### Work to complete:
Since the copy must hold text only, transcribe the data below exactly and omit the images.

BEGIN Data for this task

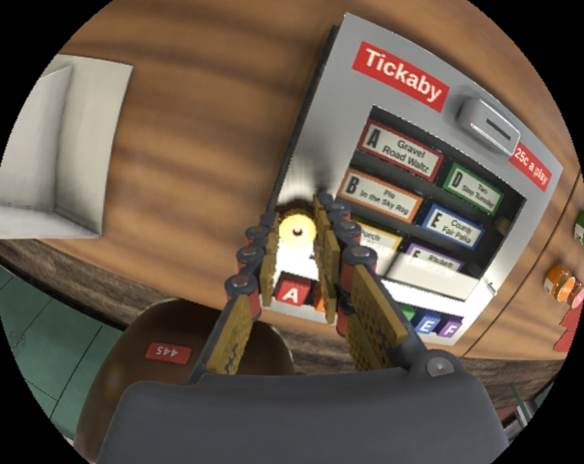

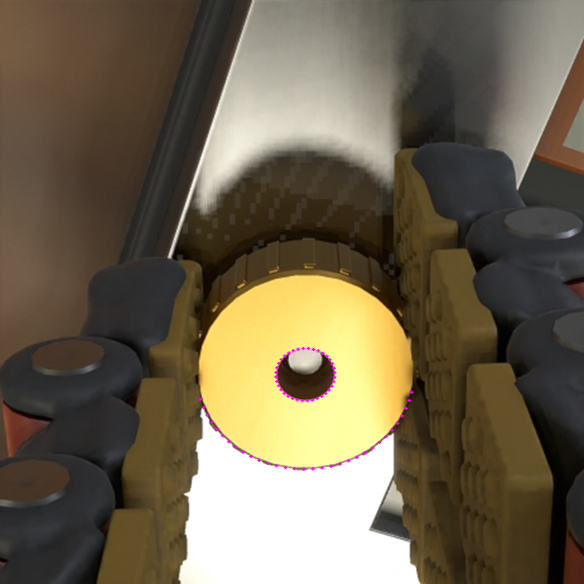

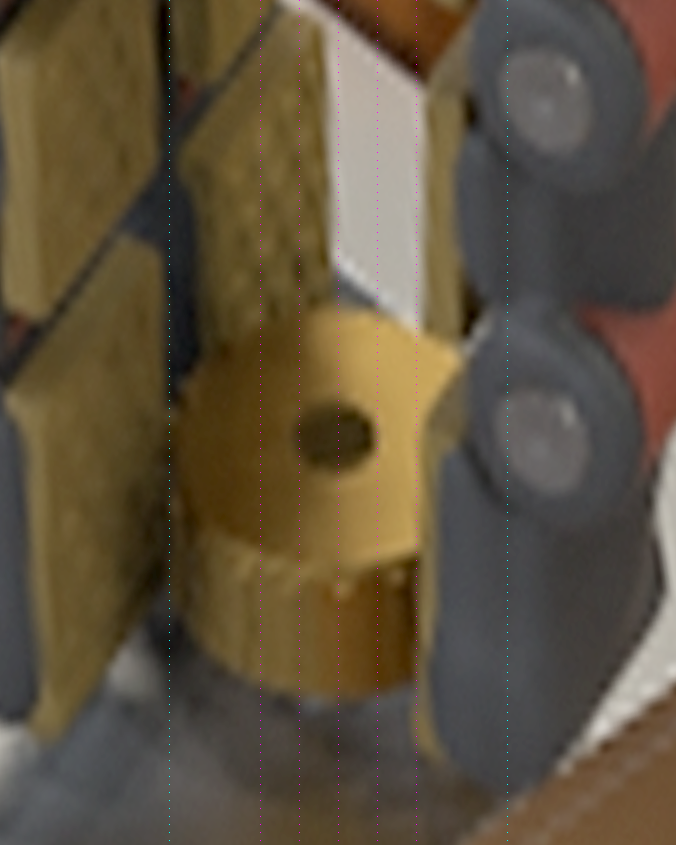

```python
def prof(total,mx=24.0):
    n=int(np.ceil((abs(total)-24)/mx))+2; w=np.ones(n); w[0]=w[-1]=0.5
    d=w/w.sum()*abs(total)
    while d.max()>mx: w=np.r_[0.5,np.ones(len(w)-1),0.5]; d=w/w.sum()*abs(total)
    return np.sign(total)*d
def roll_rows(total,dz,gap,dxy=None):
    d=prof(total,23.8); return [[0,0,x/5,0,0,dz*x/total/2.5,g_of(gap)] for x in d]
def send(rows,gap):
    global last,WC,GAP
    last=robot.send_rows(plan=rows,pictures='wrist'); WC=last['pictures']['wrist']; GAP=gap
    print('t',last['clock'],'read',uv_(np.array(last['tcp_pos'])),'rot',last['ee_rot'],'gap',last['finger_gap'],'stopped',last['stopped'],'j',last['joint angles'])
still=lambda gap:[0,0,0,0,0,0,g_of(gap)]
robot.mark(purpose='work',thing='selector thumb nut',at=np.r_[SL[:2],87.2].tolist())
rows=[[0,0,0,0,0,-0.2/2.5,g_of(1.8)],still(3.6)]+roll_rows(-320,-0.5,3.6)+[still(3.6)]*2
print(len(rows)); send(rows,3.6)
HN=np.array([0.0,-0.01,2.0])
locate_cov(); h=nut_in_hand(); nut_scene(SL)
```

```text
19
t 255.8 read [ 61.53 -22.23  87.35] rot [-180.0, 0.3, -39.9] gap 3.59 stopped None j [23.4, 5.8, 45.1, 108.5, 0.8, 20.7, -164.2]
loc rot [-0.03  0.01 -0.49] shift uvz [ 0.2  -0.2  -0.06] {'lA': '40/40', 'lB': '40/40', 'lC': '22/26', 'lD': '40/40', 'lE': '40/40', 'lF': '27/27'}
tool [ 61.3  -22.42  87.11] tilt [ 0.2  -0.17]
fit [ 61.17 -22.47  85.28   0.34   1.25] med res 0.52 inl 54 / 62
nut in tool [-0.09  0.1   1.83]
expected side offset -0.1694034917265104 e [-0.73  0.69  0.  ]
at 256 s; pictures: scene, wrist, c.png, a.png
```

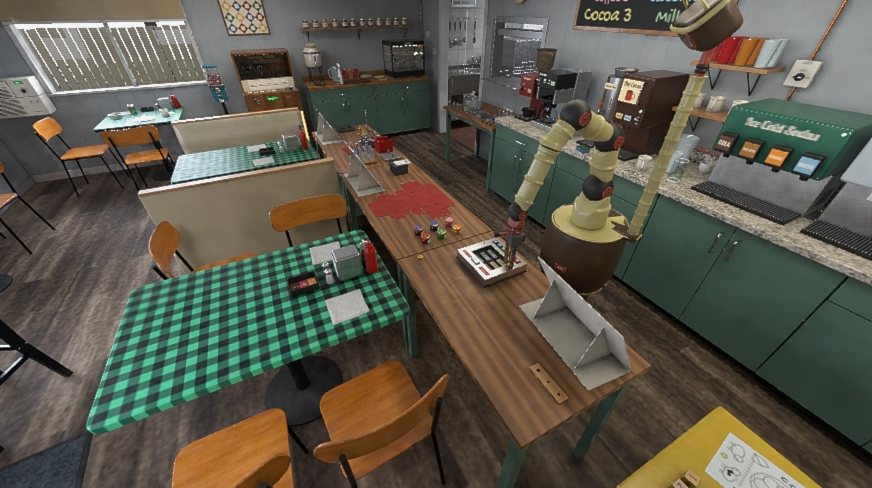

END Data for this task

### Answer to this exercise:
```python
def prof(total,mx=24.0):
    n=int(np.ceil((abs(total)-24)/mx))+2; w=np.ones(n); w[0]=w[-1]=0.5
    d=w/w.sum()*abs(total)
    while d.max()>mx: w=np.r_[0.5,np.ones(len(w)-1),0.5]; d=w/w.sum()*abs(total)
    return np.sign(total)*d
def roll_rows(total,dz,gap,dxy=None):
    d=prof(total,23.8); return [[0,0,x/5,0,0,dz*x/total/2.5,g_of(gap)] for x in d]
def send(rows,gap):
    global last,WC,GAP
    last=robot.send_rows(plan=rows,pictures='wrist'); WC=last['pictures']['wrist']; GAP=gap
    print('t',last['clock'],'read',uv_(np.array(last['tcp_pos'])),'rot',last['ee_rot'],'gap',last['finger_gap'],'stopped',last['stopped'],'j',last['joint angles'])
still=lambda gap:[0,0,0,0,0,0,g_of(gap)]
robot.mark(purpose='work',thing='selector thumb nut',at=np.r_[SL[:2],87.2].tolist())
rows=[[0,0,0,0,0,-0.2/2.5,g_of(1.8)],still(3.6)]+roll_rows(-320,-0.5,3.6)+[still(3.6)]*2
print(len(rows)); send(rows,3.6)
HN=np.array([0.0,-0.01,2.0])
locate_cov(); h=nut_in_hand(); nut_scene(SL)
```

```text
19
t 255.8 read [ 61.53 -22.23  87.35] rot [-180.0, 0.3, -39.9] gap 3.59 stopped None j [23.4, 5.8, 45.1, 108.5, 0.8, 20.7, -164.2]
loc rot [-0.03  0.01 -0.49] shift uvz [ 0.2  -0.2  -0.06] {'lA': '40/40', 'lB': '40/40', 'lC': '22/26', 'lD': '40/40', 'lE': '40/40', 'lF': '27/27'}
tool [ 61.3  -22.42  87.11] tilt [ 0.2  -0.17]
fit [ 61.17 -22.47  85.28   0.34   1.25] med res 0.52 inl 54 / 62
nut in tool [-0.09  0.1   1.83]
expected side offset -0.1694034917265104 e [-0.73  0.69  0.  ]
at 256 s; pictures: scene, wrist, c.png, a.png
```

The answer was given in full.